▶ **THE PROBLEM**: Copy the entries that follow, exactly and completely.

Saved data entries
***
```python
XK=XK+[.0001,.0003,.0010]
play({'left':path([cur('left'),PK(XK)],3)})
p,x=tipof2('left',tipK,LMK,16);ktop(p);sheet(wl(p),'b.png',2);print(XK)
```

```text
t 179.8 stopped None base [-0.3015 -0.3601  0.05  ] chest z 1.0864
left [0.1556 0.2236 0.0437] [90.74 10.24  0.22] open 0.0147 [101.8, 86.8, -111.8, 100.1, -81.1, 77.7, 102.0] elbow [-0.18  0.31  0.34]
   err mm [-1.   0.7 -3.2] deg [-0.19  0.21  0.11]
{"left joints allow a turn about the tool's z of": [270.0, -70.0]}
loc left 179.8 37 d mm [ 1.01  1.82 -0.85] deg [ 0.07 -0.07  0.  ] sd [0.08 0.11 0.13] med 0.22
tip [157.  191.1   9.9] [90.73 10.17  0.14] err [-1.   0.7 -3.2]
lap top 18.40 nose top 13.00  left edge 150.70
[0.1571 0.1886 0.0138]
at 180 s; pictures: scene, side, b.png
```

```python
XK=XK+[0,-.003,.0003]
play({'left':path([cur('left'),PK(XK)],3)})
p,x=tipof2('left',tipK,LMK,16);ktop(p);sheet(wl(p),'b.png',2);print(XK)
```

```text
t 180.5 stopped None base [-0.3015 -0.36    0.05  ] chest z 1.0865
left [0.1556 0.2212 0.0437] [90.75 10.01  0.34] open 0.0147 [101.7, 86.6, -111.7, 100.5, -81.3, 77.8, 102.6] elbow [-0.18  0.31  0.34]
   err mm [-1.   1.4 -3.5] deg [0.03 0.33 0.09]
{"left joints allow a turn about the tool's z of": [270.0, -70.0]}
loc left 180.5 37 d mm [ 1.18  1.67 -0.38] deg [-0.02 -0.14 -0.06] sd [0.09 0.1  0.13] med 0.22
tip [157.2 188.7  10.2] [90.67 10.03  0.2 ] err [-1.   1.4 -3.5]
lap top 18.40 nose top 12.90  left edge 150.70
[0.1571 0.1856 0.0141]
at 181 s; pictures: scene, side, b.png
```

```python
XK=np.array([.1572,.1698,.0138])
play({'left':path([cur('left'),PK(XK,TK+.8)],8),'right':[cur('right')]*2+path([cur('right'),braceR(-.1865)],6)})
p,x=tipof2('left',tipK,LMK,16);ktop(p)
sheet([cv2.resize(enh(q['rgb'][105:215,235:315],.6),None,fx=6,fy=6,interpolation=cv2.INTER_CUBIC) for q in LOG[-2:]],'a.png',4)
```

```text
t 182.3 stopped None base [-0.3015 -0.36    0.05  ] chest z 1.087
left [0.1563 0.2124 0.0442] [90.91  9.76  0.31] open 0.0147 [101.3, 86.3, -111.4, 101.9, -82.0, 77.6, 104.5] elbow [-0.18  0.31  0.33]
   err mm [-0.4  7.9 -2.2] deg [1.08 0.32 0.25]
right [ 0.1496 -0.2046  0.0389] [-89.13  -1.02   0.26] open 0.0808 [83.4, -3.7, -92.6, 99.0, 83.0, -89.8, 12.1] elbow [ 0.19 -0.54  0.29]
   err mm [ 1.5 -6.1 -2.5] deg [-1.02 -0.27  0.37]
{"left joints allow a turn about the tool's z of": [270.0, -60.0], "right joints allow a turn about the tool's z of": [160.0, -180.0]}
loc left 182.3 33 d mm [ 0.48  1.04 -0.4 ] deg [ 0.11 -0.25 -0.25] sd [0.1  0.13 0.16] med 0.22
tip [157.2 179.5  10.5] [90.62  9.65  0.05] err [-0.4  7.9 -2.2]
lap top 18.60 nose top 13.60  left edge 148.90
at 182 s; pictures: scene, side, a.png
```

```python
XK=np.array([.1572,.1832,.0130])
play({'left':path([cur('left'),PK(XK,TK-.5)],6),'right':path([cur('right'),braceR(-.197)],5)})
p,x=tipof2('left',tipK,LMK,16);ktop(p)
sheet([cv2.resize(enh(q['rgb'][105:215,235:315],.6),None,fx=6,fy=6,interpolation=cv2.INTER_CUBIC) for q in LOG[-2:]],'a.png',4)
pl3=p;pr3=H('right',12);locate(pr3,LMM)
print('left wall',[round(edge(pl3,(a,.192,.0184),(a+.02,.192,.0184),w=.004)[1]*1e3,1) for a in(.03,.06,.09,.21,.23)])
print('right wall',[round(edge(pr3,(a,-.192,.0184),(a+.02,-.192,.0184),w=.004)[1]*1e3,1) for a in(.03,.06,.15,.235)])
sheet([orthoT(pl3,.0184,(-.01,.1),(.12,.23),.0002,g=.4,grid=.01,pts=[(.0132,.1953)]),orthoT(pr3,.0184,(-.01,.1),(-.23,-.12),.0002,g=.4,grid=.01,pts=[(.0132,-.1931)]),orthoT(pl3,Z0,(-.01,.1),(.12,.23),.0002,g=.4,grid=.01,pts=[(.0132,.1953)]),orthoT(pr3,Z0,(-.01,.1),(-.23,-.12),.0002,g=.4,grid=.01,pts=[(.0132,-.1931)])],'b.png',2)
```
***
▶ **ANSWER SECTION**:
```python
XK=XK+[.0001,.0003,.0010]
play({'left':path([cur('left'),PK(XK)],3)})
p,x=tipof2('left',tipK,LMK,16);ktop(p);sheet(wl(p),'b.png',2);print(XK)
```

```text
t 179.8 stopped None base [-0.3015 -0.3601  0.05  ] chest z 1.0864
left [0.1556 0.2236 0.0437] [90.74 10.24  0.22] open 0.0147 [101.8, 86.8, -111.8, 100.1, -81.1, 77.7, 102.0] elbow [-0.18  0.31  0.34]
   err mm [-1.   0.7 -3.2] deg [-0.19  0.21  0.11]
{"left joints allow a turn about the tool's z of": [270.0, -70.0]}
loc left 179.8 37 d mm [ 1.01  1.82 -0.85] deg [ 0.07 -0.07  0.  ] sd [0.08 0.11 0.13] med 0.22
tip [157.  191.1   9.9] [90.73 10.17  0.14] err [-1.   0.7 -3.2]
lap top 18.40 nose top 13.00  left edge 150.70
[0.1571 0.1886 0.0138]
at 180 s; pictures: scene, side, b.png
```

```python
XK=XK+[0,-.003,.0003]
play({'left':path([cur('left'),PK(XK)],3)})
p,x=tipof2('left',tipK,LMK,16);ktop(p);sheet(wl(p),'b.png',2);print(XK)
```

```text
t 180.5 stopped None base [-0.3015 -0.36    0.05  ] chest z 1.0865
left [0.1556 0.2212 0.0437] [90.75 10.01  0.34] open 0.0147 [101.7, 86.6, -111.7, 100.5, -81.3, 77.8, 102.6] elbow [-0.18  0.31  0.34]
   err mm [-1.   1.4 -3.5] deg [0.03 0.33 0.09]
{"left joints allow a turn about the tool's z of": [270.0, -70.0]}
loc left 180.5 37 d mm [ 1.18  1.67 -0.38] deg [-0.02 -0.14 -0.06] sd [0.09 0.1  0.13] med 0.22
tip [157.2 188.7  10.2] [90.67 10.03  0.2 ] err [-1.   1.4 -3.5]
lap top 18.40 nose top 12.90  left edge 150.70
[0.1571 0.1856 0.0141]
at 181 s; pictures: scene, side, b.png
```

```python
XK=np.array([.1572,.1698,.0138])
play({'left':path([cur('left'),PK(XK,TK+.8)],8),'right':[cur('right')]*2+path([cur('right'),braceR(-.1865)],6)})
p,x=tipof2('left',tipK,LMK,16);ktop(p)
sheet([cv2.resize(enh(q['rgb'][105:215,235:315],.6),None,fx=6,fy=6,interpolation=cv2.INTER_CUBIC) for q in LOG[-2:]],'a.png',4)
```

```text
t 182.3 stopped None base [-0.3015 -0.36    0.05  ] chest z 1.087
left [0.1563 0.2124 0.0442] [90.91  9.76  0.31] open 0.0147 [101.3, 86.3, -111.4, 101.9, -82.0, 77.6, 104.5] elbow [-0.18  0.31  0.33]
   err mm [-0.4  7.9 -2.2] deg [1.08 0.32 0.25]
right [ 0.1496 -0.2046  0.0389] [-89.13  -1.02   0.26] open 0.0808 [83.4, -3.7, -92.6, 99.0, 83.0, -89.8, 12.1] elbow [ 0.19 -0.54  0.29]
   err mm [ 1.5 -6.1 -2.5] deg [-1.02 -0.27  0.37]
{"left joints allow a turn about the tool's z of": [270.0, -60.0], "right joints allow a turn about the tool's z of": [160.0, -180.0]}
loc left 182.3 33 d mm [ 0.48  1.04 -0.4 ] deg [ 0.11 -0.25 -0.25] sd [0.1  0.13 0.16] med 0.22
tip [157.2 179.5  10.5] [90.62  9.65  0.05] err [-0.4  7.9 -2.2]
lap top 18.60 nose top 13.60  left edge 148.90
at 182 s; pictures: scene, side, a.png
```

```python
XK=np.array([.1572,.1832,.0130])
play({'left':path([cur('left'),PK(XK,TK-.5)],6),'right':path([cur('right'),braceR(-.197)],5)})
p,x=tipof2('left',tipK,LMK,16);ktop(p)
sheet([cv2.resize(enh(q['rgb'][105:215,235:315],.6),None,fx=6,fy=6,interpolation=cv2.INTER_CUBIC) for q in LOG[-2:]],'a.png',4)
pl3=p;pr3=H('right',12);locate(pr3,LMM)
print('left wall',[round(edge(pl3,(a,.192,.0184),(a+.02,.192,.0184),w=.004)[1]*1e3,1) for a in(.03,.06,.09,.21,.23)])
print('right wall',[round(edge(pr3,(a,-.192,.0184),(a+.02,-.192,.0184),w=.004)[1]*1e3,1) for a in(.03,.06,.15,.235)])
sheet([orthoT(pl3,.0184,(-.01,.1),(.12,.23),.0002,g=.4,grid=.01,pts=[(.0132,.1953)]),orthoT(pr3,.0184,(-.01,.1),(-.23,-.12),.0002,g=.4,grid=.01,pts=[(.0132,-.1931)]),orthoT(pl3,Z0,(-.01,.1),(.12,.23),.0002,g=.4,grid=.01,pts=[(.0132,.1953)]),orthoT(pr3,Z0,(-.01,.1),(-.23,-.12),.0002,g=.4,grid=.01,pts=[(.0132,-.1931)])],'b.png',2)
```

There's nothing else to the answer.